Our own work led us to make the recommendation that CTCs in the state make placement into college-level courses the default for all recent high school graduates. The good news is that all CTCs have the ability to make this change right now without the need for any new state policy action. Even more encouraging, the current Washington State policy that speaks to the function of a high school diploma suggests that signaling college readiness has been the role of a high school diploma all along: “the purpose of a high school diploma is to declare that a student is ready for success in postsecondary education, gainful employment, and citizenship, and is equipped with the skill to be a lifelong learner.”
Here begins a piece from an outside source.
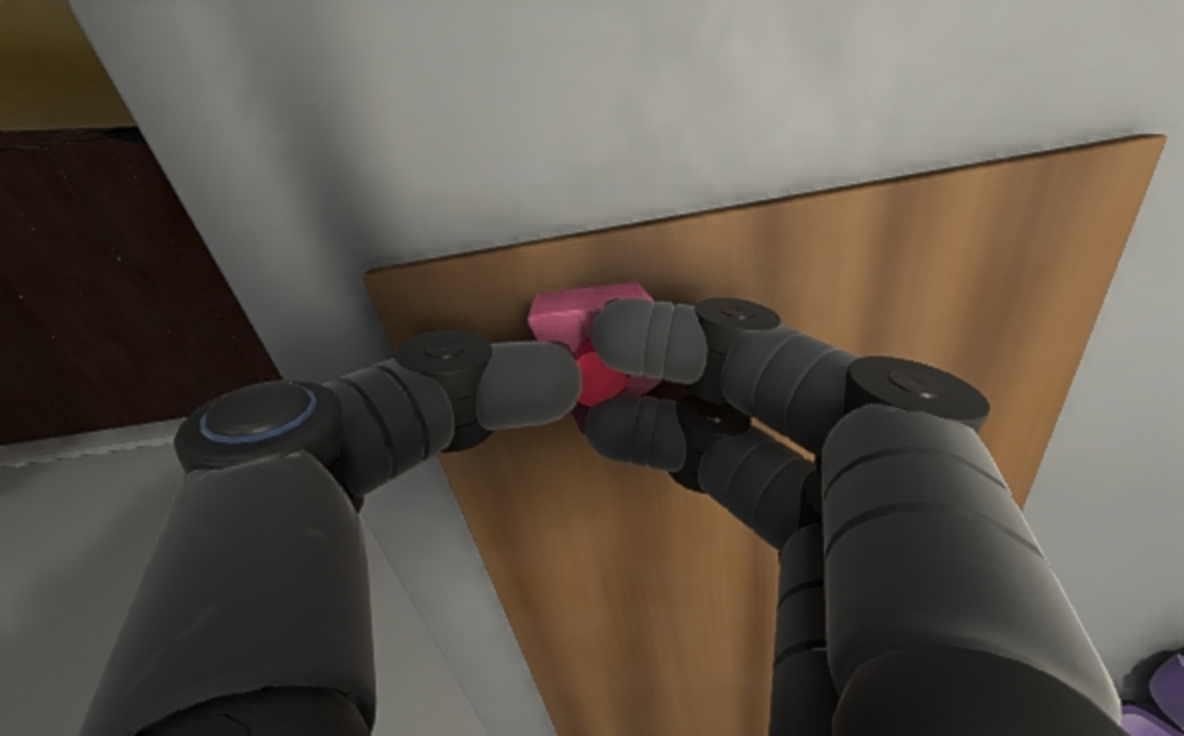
CTC and state policy leaders in search of starting points — including those currently engaged in the Seattle Promise, the King County Promise and WSAC’s new Regional Challenge Grant program — can consult the full set of recommendations in the Inequity by Design report and the accompanying toolkit.
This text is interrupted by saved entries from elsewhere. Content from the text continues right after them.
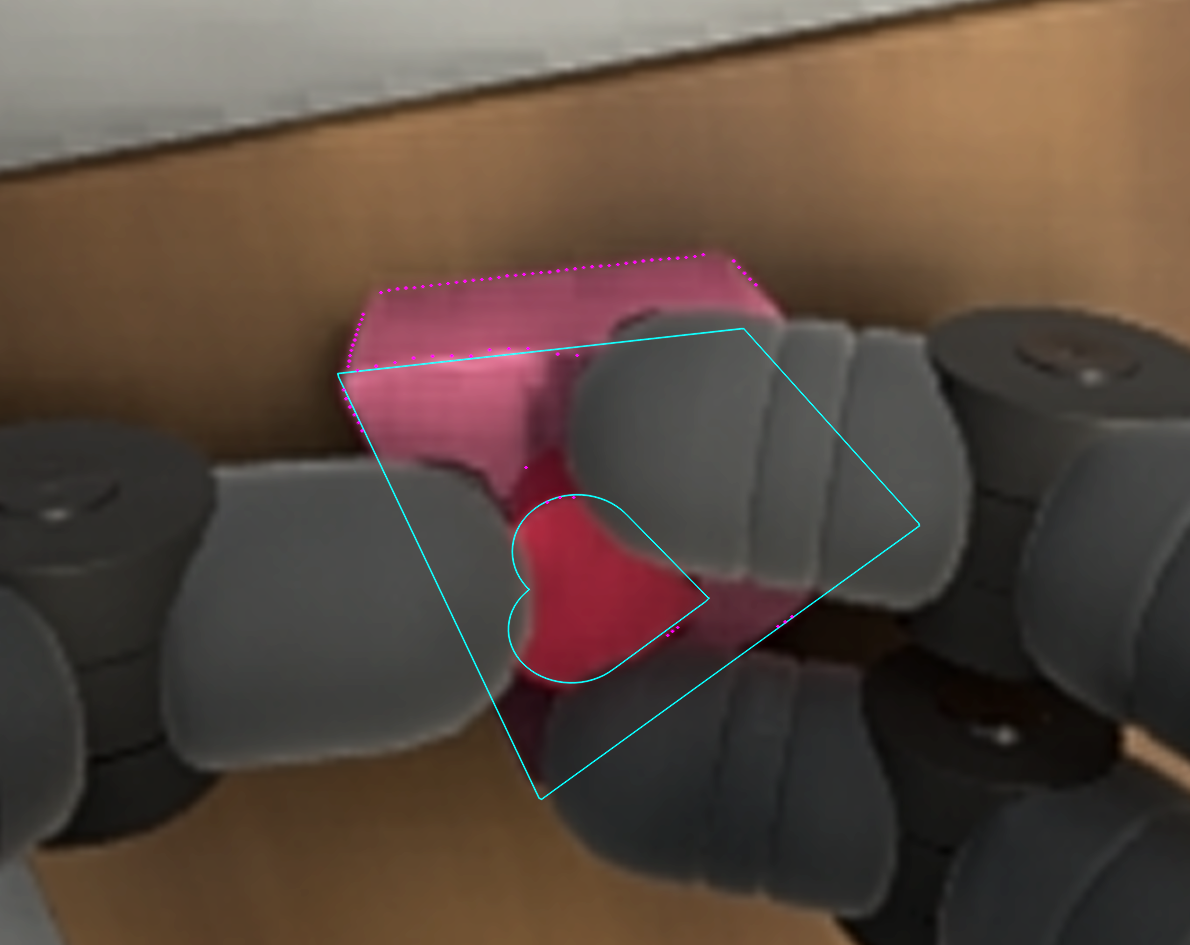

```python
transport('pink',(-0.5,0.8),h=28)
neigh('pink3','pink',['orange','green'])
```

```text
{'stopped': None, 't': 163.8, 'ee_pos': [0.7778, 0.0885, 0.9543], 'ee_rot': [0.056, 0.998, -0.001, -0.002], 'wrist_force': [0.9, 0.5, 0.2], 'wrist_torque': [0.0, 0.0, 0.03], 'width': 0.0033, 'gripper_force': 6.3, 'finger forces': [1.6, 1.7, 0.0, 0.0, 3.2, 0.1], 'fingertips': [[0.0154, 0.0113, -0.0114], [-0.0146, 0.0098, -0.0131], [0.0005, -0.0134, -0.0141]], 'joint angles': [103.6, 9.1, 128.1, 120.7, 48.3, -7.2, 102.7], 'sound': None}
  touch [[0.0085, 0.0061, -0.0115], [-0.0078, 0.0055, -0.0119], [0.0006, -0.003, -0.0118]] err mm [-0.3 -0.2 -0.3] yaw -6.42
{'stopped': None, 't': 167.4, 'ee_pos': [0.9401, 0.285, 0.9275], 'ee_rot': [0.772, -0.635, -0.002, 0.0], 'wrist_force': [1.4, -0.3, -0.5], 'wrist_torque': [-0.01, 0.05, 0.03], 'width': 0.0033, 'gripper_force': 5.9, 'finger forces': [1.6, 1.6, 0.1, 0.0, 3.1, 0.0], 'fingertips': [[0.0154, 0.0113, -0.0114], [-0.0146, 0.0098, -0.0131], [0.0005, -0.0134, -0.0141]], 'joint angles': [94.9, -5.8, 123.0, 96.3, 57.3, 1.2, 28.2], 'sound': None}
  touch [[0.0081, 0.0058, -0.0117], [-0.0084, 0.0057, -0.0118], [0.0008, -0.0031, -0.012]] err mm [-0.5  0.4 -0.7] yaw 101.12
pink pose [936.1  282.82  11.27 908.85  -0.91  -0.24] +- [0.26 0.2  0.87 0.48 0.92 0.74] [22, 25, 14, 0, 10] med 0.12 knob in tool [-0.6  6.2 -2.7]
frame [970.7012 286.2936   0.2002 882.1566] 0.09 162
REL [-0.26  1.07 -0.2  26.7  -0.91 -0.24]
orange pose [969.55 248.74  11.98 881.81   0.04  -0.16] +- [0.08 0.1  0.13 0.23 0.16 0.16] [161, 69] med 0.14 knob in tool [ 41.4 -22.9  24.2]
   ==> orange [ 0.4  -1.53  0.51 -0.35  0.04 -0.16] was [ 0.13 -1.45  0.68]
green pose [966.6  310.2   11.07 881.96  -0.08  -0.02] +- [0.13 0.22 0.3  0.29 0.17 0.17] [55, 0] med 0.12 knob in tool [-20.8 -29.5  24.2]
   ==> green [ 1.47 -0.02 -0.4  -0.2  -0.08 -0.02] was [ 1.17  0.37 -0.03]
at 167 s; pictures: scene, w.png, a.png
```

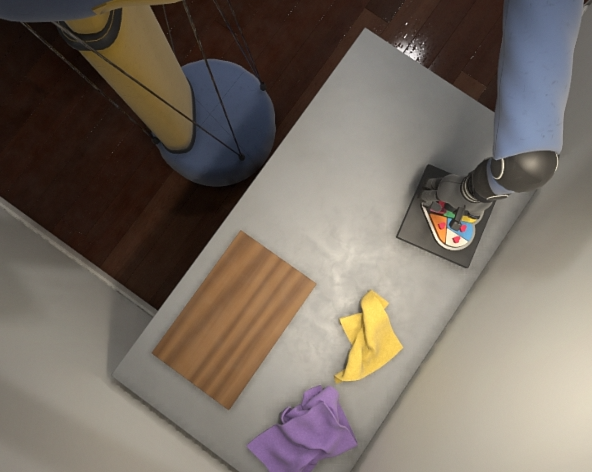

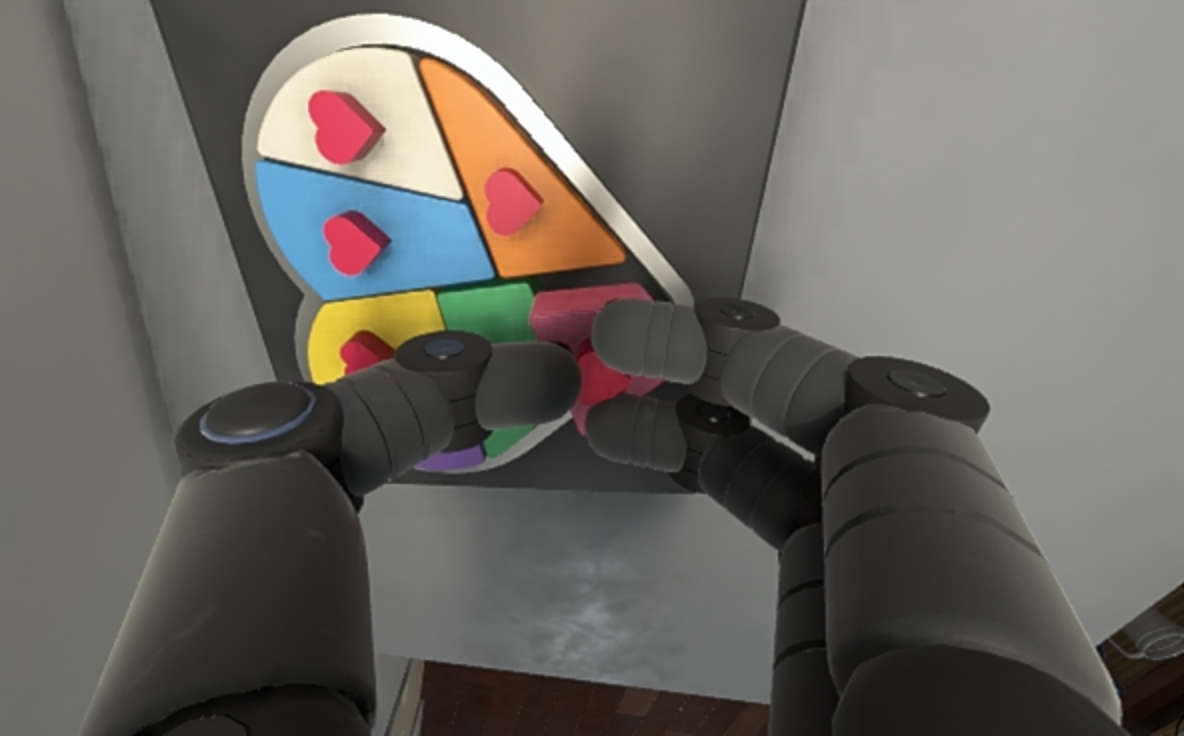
Moving to a diploma-driven college-level placement policy is even more important now given the racialized impact COVID-19 has had. In an attempt to mitigate the additional stressors put on students during the pandemic, the WA State Board of Washington instituted the Graduation Requirement Emergency Waivers program to enable students to waive selected requirements to allow them to graduate on time. As outlined in this recent brief, waivers were a helpful option, but resulted in many students waiving courses that could be used towards college placement. We need to ensure that students who received these waivers — predominantly students of color — don’t end up paying for these courses when they get to college.
Our “waterfall” moment
Change often takes time, but it can also happen all at once. Feminist author and activist Rebecca Solnit uses the metaphor of a waterfall to describe how once unthinkable policy ideas become inevitable. “The best ideas that change the world,” writes Solnit, “emerge from the shadows and the margins; they are at first ignored, then regarded with alarm or disdain by many outside those zones, and they work their way inward. When they are a consensus idea that’s…the waterfall, and politicians are smoothing things over and people have accepted the idea that they at first resisted, whether it’s the abolition of slavery or the right to marriage equality.”
Given the dramatic impacts of COVID-19, there is perhaps no better time to make placement into college-level courses the default for all recent high school graduates. If college leaders and state policy leaders act now, they can create a waterfall moment and end the racist placement policies that serve as gatekeepers between BIPOC students and their dreams.
¹As we note in the Inequity By Design report, current data collection standards limited our ability to conduct analysis using more nuanced racial/ethnic categories. It is important to note that these categories often minimize and erase the dramatically different realities that students experience across ethnicities within these broad race groupings. For example, throughout this report, there are findings where the results for Asian students are similar to white students. These aggregated results mask disparities that exist, and hide barriers that confront different ethnicities of Asian students. We encourage districts and colleges to further disaggregate these results in order to more deeply understand the experiences of students within their specific campus communities.